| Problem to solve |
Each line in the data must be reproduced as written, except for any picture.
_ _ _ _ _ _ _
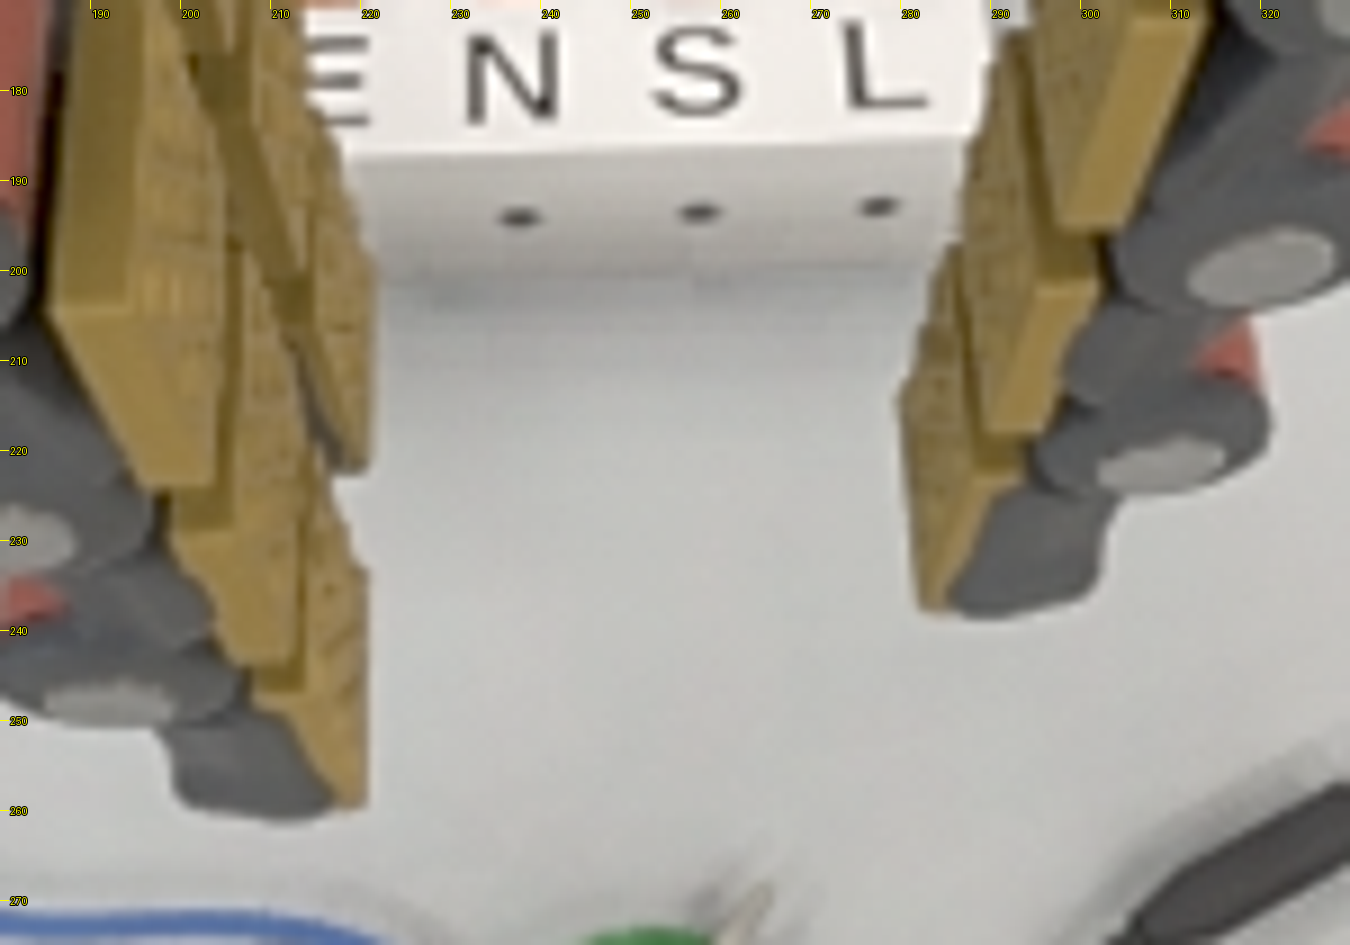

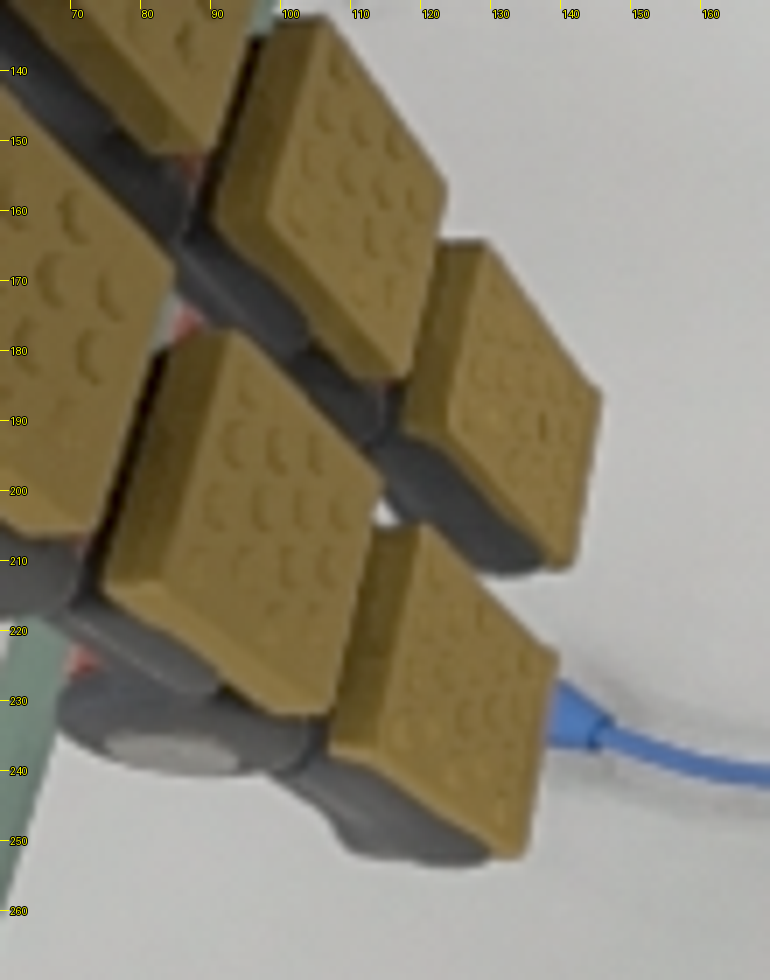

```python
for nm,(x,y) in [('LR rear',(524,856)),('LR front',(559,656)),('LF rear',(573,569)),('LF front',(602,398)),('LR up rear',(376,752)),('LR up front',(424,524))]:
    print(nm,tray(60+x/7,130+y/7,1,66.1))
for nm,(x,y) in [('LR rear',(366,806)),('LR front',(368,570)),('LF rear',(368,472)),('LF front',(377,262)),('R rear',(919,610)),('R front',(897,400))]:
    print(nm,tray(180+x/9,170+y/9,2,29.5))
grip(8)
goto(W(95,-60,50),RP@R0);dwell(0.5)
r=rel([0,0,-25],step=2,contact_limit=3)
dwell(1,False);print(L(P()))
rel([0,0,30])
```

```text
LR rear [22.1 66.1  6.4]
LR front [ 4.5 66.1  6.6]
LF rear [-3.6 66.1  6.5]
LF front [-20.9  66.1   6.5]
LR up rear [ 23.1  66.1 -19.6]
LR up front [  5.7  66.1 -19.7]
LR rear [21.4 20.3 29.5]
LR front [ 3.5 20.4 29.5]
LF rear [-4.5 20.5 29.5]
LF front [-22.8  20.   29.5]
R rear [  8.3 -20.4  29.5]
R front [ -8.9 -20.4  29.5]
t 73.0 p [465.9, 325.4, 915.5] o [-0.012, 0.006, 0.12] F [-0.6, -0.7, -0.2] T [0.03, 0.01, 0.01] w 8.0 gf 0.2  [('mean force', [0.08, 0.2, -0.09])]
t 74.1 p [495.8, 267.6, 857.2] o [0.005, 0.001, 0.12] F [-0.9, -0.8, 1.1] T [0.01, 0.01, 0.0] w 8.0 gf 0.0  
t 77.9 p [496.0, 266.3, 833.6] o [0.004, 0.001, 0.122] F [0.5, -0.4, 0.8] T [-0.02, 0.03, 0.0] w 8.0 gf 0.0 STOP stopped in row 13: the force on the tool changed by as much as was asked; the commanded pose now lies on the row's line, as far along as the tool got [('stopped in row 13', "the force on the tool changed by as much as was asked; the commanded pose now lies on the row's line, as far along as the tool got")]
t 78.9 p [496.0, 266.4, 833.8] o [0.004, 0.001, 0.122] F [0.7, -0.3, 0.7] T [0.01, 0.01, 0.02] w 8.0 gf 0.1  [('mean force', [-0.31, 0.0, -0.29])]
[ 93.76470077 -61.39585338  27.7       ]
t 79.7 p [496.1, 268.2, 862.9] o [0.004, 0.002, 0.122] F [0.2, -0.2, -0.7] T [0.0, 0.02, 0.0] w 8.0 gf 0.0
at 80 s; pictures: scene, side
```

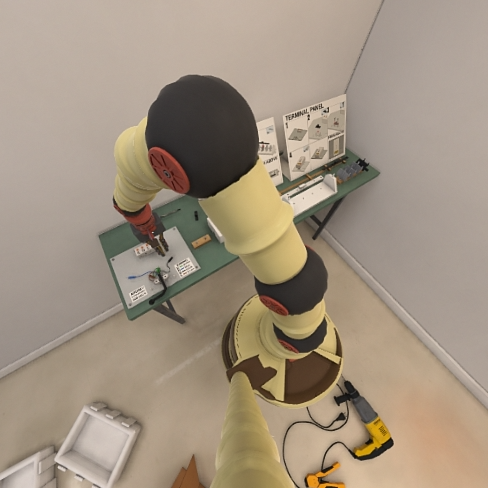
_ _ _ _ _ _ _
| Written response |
```python
for nm,(x,y) in [('LR rear',(524,856)),('LR front',(559,656)),('LF rear',(573,569)),('LF front',(602,398)),('LR up rear',(376,752)),('LR up front',(424,524))]:
    print(nm,tray(60+x/7,130+y/7,1,66.1))
for nm,(x,y) in [('LR rear',(366,806)),('LR front',(368,570)),('LF rear',(368,472)),('LF front',(377,262)),('R rear',(919,610)),('R front',(897,400))]:
    print(nm,tray(180+x/9,170+y/9,2,29.5))
grip(8)
goto(W(95,-60,50),RP@R0);dwell(0.5)
r=rel([0,0,-25],step=2,contact_limit=3)
dwell(1,False);print(L(P()))
rel([0,0,30])
```

```text
LR rear [22.1 66.1  6.4]
LR front [ 4.5 66.1  6.6]
LF rear [-3.6 66.1  6.5]
LF front [-20.9  66.1   6.5]
LR up rear [ 23.1  66.1 -19.6]
LR up front [  5.7  66.1 -19.7]
LR rear [21.4 20.3 29.5]
LR front [ 3.5 20.4 29.5]
LF rear [-4.5 20.5 29.5]
LF front [-22.8  20.   29.5]
R rear [  8.3 -20.4  29.5]
R front [ -8.9 -20.4  29.5]
t 73.0 p [465.9, 325.4, 915.5] o [-0.012, 0.006, 0.12] F [-0.6, -0.7, -0.2] T [0.03, 0.01, 0.01] w 8.0 gf 0.2  [('mean force', [0.08, 0.2, -0.09])]
t 74.1 p [495.8, 267.6, 857.2] o [0.005, 0.001, 0.12] F [-0.9, -0.8, 1.1] T [0.01, 0.01, 0.0] w 8.0 gf 0.0  
t 77.9 p [496.0, 266.3, 833.6] o [0.004, 0.001, 0.122] F [0.5, -0.4, 0.8] T [-0.02, 0.03, 0.0] w 8.0 gf 0.0 STOP stopped in row 13: the force on the tool changed by as much as was asked; the commanded pose now lies on the row's line, as far along as the tool got [('stopped in row 13', "the force on the tool changed by as much as was asked; the commanded pose now lies on the row's line, as far along as the tool got")]
t 78.9 p [496.0, 266.4, 833.8] o [0.004, 0.001, 0.122] F [0.7, -0.3, 0.7] T [0.01, 0.01, 0.02] w 8.0 gf 0.1  [('mean force', [-0.31, 0.0, -0.29])]
[ 93.76470077 -61.39585338  27.7       ]
t 79.7 p [496.1, 268.2, 862.9] o [0.004, 0.002, 0.122] F [0.2, -0.2, -0.7] T [0.0, 0.02, 0.0] w 8.0 gf 0.0
at 80 s; pictures: scene, side
```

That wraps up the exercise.